I have been feeling a little glum lately and in the need of some cheering up - watched the whole of The West Wing again - second time and decided that there really can be too much of a good thing. I think it is boredom rather than misery that leads to the glumness - sitting around with nothing to do but think what a crappy life I lead is really not helpful.
Then I rediscovered my secret weapon - reading. I bought the new Karin Slaughter today and have already devoured 80 pages of it. I am transported to another place and another way of living. It reminded me of the lonely little baba voraciously reading everything is sight.
When we went to Puri my constant grumble was that I had nothing to read - I devoured books like rose and violet creams - fast and in one sitting. In desperation my mother turned to the caretaker of the bungalow, Mr Dasgupta and asked if he had anything I might read. He did - Satre and Simone de Beauvoir. At eleven I became somewhat of an expert on existentialism. When I had exhausted his Satre library I was moved on to Hermann Hess - The Glass Bead Game, Siddhartha and Stepenwoolf. Much of the content must have gone over my head and yet to this day the mention of Hess or Sartre will transport me to a sandy beach with crashing breakers and the bright sun illuminating the pages of the book.
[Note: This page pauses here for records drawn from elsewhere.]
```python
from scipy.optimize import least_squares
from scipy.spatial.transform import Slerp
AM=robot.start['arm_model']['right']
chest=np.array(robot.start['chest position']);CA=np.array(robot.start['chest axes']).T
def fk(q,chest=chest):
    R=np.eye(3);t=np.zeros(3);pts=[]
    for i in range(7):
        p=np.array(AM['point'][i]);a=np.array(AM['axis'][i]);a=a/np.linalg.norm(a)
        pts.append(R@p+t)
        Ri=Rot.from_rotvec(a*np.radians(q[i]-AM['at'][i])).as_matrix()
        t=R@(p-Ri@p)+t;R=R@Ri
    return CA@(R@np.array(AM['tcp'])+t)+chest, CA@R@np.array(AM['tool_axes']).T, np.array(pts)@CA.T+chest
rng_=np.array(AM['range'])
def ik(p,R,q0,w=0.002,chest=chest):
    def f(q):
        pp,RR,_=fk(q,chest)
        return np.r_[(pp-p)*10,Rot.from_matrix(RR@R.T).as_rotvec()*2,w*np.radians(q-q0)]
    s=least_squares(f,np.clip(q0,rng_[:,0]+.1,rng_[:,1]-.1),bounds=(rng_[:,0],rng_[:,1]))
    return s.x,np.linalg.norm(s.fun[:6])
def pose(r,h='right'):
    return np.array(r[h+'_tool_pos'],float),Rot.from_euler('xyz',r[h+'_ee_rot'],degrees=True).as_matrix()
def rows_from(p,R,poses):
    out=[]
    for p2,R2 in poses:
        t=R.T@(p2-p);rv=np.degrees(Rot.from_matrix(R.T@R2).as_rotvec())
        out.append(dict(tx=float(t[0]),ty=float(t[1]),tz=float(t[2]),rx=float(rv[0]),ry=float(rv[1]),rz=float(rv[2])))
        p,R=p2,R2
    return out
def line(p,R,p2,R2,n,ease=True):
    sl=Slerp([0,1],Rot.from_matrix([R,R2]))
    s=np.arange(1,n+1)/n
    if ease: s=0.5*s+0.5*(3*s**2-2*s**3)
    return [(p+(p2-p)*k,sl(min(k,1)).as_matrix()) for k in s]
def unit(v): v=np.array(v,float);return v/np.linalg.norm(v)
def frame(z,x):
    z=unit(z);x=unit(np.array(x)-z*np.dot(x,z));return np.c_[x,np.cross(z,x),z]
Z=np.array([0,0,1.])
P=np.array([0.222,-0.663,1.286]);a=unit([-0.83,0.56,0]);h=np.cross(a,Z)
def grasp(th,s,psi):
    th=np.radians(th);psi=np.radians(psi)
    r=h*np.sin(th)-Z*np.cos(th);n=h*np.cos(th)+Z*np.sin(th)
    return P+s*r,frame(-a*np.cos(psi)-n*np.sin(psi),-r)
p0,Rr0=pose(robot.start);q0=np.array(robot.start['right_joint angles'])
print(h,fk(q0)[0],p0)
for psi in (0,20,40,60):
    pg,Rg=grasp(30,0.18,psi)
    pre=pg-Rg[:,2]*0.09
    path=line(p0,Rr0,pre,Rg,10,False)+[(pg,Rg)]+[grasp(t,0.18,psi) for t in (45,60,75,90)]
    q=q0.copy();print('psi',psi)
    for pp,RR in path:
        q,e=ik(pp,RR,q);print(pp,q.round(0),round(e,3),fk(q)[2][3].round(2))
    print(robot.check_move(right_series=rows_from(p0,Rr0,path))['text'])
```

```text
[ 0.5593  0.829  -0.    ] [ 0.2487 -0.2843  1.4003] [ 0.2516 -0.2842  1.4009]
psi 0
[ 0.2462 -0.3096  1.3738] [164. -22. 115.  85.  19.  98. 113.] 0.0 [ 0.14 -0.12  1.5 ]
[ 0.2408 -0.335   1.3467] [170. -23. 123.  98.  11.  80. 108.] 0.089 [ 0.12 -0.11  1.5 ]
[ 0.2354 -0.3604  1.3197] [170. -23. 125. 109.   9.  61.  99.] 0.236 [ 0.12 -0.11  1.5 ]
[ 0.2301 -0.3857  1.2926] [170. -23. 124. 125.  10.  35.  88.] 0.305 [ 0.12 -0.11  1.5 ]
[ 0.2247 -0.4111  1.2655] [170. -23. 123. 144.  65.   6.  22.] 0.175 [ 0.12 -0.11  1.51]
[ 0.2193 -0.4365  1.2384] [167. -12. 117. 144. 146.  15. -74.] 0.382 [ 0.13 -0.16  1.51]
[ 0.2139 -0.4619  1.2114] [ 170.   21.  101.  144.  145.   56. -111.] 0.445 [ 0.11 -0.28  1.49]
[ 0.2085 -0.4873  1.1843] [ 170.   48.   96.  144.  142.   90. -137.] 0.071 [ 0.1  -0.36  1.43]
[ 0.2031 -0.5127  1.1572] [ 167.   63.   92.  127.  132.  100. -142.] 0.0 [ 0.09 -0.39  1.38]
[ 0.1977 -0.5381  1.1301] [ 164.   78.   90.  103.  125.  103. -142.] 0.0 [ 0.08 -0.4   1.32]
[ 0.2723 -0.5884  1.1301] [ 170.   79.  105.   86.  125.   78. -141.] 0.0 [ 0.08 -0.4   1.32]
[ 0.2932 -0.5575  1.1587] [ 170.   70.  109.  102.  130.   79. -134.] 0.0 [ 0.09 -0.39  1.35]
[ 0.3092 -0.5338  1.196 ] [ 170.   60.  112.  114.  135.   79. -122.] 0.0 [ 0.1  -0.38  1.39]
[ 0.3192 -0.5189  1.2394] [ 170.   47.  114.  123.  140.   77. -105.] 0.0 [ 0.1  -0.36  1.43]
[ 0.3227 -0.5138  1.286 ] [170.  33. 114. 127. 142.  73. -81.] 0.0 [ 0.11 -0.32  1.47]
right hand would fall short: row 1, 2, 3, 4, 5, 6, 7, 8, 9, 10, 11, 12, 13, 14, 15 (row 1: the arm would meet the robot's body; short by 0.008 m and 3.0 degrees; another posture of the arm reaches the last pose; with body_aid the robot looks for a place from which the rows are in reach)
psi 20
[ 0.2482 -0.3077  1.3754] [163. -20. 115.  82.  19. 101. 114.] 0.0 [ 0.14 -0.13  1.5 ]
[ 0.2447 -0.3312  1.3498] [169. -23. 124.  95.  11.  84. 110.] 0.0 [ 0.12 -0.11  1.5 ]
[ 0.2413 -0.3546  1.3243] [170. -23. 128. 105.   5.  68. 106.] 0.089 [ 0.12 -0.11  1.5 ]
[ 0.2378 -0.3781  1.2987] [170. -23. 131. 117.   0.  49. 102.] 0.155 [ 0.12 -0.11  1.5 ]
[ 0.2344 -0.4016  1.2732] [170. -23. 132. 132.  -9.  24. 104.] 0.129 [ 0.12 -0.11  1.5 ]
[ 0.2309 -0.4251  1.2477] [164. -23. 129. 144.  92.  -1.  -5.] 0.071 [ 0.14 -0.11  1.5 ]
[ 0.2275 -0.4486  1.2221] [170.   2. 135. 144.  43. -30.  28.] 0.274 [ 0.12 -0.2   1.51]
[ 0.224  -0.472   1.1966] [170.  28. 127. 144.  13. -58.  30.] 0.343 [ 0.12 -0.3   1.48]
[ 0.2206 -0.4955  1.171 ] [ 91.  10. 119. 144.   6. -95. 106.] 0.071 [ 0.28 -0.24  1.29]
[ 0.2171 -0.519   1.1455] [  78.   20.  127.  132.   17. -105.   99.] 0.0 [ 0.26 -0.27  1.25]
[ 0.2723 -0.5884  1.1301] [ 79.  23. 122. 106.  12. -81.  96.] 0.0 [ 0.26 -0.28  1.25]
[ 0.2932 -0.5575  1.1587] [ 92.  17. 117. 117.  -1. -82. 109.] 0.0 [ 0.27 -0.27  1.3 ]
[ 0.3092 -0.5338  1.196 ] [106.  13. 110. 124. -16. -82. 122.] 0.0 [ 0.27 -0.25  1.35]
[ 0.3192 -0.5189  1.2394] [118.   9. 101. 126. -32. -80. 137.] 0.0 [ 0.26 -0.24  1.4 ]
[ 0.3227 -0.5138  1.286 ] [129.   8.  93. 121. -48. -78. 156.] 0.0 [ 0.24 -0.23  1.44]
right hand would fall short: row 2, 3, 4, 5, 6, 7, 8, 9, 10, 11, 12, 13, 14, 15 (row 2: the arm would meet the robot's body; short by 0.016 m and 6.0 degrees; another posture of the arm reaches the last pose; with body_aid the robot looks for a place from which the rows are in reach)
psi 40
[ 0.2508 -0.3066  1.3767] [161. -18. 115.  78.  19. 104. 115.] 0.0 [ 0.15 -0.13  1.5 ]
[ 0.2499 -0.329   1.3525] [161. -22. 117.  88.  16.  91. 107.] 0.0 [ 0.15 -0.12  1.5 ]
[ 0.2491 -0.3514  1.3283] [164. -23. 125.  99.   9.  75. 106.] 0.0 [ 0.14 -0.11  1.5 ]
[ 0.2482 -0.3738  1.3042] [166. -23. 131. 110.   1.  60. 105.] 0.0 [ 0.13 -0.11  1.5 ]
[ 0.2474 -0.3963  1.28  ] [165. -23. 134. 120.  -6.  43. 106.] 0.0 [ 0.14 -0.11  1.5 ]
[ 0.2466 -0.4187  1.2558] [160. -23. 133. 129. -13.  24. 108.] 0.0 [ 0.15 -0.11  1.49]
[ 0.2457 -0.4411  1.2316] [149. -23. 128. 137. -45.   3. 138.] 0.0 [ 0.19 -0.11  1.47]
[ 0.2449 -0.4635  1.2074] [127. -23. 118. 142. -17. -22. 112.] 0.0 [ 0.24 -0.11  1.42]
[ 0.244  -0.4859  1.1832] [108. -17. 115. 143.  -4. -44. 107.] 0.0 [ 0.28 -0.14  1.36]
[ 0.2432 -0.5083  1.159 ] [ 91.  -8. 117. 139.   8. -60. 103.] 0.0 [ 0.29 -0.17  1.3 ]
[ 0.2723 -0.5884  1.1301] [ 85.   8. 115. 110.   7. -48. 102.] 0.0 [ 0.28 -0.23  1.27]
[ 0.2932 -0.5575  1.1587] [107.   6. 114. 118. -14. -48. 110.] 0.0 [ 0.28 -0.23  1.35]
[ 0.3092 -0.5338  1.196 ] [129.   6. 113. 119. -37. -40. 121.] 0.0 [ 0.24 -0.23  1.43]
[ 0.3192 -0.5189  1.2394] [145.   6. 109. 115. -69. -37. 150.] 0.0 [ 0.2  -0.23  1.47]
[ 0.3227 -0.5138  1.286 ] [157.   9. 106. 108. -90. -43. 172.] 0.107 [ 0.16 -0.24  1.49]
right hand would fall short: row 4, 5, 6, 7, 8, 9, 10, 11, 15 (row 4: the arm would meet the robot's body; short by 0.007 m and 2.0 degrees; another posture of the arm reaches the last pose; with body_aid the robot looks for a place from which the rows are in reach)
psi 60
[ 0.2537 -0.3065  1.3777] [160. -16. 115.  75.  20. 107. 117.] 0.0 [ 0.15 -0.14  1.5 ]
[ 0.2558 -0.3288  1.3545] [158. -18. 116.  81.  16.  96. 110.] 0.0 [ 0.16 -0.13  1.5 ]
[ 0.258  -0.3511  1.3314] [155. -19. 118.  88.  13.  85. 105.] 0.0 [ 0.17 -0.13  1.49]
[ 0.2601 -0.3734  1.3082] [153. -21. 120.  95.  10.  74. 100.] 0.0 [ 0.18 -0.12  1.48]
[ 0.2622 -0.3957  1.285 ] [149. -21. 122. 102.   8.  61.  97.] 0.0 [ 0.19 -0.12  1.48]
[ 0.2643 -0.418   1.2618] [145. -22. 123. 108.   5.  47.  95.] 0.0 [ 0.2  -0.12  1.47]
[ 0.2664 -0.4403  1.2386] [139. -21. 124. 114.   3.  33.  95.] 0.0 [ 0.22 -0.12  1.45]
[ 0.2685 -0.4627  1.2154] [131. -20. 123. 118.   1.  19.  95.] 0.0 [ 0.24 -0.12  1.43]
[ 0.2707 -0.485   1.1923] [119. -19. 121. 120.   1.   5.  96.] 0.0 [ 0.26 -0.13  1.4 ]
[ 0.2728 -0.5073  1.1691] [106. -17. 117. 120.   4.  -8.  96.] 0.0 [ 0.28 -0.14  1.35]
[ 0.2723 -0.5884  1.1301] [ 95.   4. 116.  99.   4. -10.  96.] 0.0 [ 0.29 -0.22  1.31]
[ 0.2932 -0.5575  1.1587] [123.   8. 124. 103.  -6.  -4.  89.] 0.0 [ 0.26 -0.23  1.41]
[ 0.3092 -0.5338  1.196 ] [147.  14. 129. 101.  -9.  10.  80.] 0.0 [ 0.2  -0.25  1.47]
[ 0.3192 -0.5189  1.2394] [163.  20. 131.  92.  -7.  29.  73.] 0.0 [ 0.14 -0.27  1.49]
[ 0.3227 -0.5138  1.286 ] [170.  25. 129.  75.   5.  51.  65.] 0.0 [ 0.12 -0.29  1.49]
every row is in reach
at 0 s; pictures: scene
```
Back hone in Calcutta the American School let me loose in the library with their classics - it was there that I read Freud and Kant while at the same time swapping comics with my classmates. It did not seem much of a leap from the interpretation of dreams to life with Archie and his pals.
My point, I think, is this - you can never be bored if you have a book. Reading is humanity's greatest accomplishment - more so than writing because even the back of cereal packet can conjure wonder in the enquiring mind. I always used to make my kids keep reading diaries and they were required to mention everything they read. My favourite entry - "I read my sister's diary last night - it was boring". For him maybe but not for me.
Writing is important too - writing this has helped remove the last of the glumbles that that were clinging on to the crevices of my mind.